Grèce, France, Europe : « la lutte des classes » et autres refrains

Le gauchisme en France n'échappe pas à l'édulcoration générale de la politique qu'entraîne la domination socialiste néo-libérale. Aujourd'hui qu'il n'a plus rien à se mettre sous la dent que « la trahison » d'A. Tsipras, il en est réduit à végéter sur des chimères.

Les affaires de la Grèce ne sont pas directement les miennes ; simplement, je ne suis pas communiste en Grèce, et dénigrant ou insultant sans plus de profit ni de perspective Pierre Laurent en France.

Cette ligne est certainement la moins facile à suivre : pour se laisser aller sur l’autre pente il suffit de voir avec une lucidité parfaitement ridicule qu’il n’est ni Robespierre ni Lénine (pas plus que d’autres, même pris hors du FDG) et ensuite de faire des phrases.

Et il y a effectivement plus d’affinités entre lui et Alexis Tsipras qu’entre le PCF et le KKE qui, n’en déplaise, n’a gardé de révolutionnaire que la phrase et la gesticulation.

Ce qui l’amène, par impuissance, à suivre finalement l’événement après l’événement au lieu de l’anticiper autrement qu’avec la phrase et à n’avoir la moindre prise sur lui.

Ceux que cela enthousiasme au nom de « la lutte de classes » sont les adeptes inconscient du malheureux Philippe de Villiers qui, parlant de lui-même avec admiration, disait :

- Cela ne manque pas de panache...

Un homme est grand parce qu’il façonne son époque dans l’intérêt de son peuple, voire au-delà ; encore faut-il que l’époque produise le grand homme.

Il n’est pas du tout certain que ce soit le trait caractéristique de l’époque actuelle en Europe.

Au moment où quelques milliers manifestaient devant la Vouli le 11 juillet, les sondages montraient que 71% des personnes interrogées soutenaient le principe de l’étranglement, contre 21% qui refusaient tout pas en arrière.

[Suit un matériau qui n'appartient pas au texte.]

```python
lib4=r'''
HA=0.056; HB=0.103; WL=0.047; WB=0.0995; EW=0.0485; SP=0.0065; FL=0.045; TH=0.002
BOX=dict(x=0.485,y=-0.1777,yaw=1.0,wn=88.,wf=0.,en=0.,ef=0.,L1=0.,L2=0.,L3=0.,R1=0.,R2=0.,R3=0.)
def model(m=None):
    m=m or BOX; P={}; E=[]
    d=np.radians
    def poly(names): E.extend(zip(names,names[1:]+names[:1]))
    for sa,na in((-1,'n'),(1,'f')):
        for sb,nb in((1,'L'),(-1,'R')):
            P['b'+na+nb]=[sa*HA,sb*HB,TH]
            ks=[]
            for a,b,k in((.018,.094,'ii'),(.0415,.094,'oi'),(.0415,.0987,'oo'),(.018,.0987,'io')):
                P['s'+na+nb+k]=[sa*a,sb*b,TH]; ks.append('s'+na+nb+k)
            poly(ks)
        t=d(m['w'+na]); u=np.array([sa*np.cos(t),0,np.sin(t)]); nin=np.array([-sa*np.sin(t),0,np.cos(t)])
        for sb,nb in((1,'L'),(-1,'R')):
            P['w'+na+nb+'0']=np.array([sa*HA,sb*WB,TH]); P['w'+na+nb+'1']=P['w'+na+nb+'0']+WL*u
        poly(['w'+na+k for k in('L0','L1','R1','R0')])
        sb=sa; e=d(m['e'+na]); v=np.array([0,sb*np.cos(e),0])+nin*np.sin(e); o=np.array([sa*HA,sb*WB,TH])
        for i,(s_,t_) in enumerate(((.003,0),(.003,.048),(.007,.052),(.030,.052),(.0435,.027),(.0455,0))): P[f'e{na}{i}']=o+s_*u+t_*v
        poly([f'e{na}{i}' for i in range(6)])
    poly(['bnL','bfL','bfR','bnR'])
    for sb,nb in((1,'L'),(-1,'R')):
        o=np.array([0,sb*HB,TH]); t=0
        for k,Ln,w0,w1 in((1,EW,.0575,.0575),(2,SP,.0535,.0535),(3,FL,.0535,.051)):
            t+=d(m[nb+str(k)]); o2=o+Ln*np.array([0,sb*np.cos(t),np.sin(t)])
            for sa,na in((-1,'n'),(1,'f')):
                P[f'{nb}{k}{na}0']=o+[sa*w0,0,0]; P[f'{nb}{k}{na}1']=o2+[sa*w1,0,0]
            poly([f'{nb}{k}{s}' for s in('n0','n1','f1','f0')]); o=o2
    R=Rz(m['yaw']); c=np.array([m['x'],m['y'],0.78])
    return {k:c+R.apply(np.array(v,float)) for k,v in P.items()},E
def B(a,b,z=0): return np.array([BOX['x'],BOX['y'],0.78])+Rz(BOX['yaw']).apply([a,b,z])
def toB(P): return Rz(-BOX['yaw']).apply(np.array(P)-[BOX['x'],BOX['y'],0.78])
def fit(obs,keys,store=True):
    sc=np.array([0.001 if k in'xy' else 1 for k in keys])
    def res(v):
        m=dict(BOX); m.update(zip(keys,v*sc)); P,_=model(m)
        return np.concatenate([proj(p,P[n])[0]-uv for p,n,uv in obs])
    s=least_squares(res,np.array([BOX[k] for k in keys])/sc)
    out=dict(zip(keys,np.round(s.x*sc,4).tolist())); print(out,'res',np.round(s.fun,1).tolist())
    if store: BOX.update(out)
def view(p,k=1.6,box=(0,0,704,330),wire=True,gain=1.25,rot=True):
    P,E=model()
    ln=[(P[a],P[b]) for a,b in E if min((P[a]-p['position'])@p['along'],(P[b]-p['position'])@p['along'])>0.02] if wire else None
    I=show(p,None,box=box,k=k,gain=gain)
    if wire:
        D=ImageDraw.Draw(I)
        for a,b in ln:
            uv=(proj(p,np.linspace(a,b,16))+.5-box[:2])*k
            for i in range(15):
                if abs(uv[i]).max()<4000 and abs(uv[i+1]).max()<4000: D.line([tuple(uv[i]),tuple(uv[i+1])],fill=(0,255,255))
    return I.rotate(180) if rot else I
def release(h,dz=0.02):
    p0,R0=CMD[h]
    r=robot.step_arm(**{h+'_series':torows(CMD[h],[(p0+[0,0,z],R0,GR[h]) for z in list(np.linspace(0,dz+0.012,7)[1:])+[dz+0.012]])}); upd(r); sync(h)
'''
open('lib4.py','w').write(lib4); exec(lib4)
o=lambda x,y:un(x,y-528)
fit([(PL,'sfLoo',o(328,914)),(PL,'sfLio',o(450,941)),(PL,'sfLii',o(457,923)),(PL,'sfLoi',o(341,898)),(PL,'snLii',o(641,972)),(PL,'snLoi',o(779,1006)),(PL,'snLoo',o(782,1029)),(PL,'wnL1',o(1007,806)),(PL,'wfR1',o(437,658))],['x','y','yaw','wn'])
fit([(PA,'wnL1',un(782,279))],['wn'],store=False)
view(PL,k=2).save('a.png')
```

Pour l’opinion grecque cette manifestation n’était donc pas la prise du Palais d’Hiver.

À l’initiative de François Hollande qui ne rate pas une occasion de montrer son talent anti populaire lénifiant, se concocte en ce moment dans le milieu des dirigeants européens la tisane d’un « gouvernement européen » plus efficace et, à la suite des récentes péripéties, plus présentable que la Troïka en matière de légitimité.

Sous l’article analysant le fait j’ai lu son auteur accusé de « traîtrise » et vu brandir l’étendard de « la révolution, la dictature du prolétariat ».

Et pourquoi ? Tout simplement parce que l’auteur de l’article en cause était le député européen communiste Francis WURTZ.

Où vont-ils donc comme cela les « révolutionnaires » en France ? Au KKE ?

COMMENTAIRES  

08/08/2015 20:37 par Pierre M. Boriliens

@Dawaabala
J’ai rarement lu un truc plus tordu que ça... De la rhétorique pure !
Pierre Laurent n’est pas Lénine ? Vous encore moins (vous aurez peut-être la modestie de le reconnaître).
Conclusion, respectons Dwaabala, Laurent et les salades qu’ils nous sortent, puisqu’ils ne sont pas Lénine et que nous n’avons pas mieux (ils le disent eux-mêmes !)...
Franchement... Moi je n’aurais jamais osé !

08/08/2015 22:52 par AF30

Je n’ai rien compris. Alors les propos de P. Laurent sont-ils satisfaisants ou ne le sont-ils pas ? Accessoirement est-il possible d’avoir un avis différent du sien sans être soupçonné d’être anti-PC ? Je n’ai pas tout lu de P. Laurent depuis le 13 juillet dernier mais dans ce que j’ai lu ce qu’il y a d’insupportable ce sont des critiques qui évitent de nommer les responsabilités personnelles de Hollande, Sapin et consorts, la logique du P’s’ . On y devine - et là j’avoue c’est un procès d’intentions - un soucis de ménager, pour d’autres elections, cette bande de malfaisants solfériniens. Oui, il faut nommer non seulement les choses mais également les hommes.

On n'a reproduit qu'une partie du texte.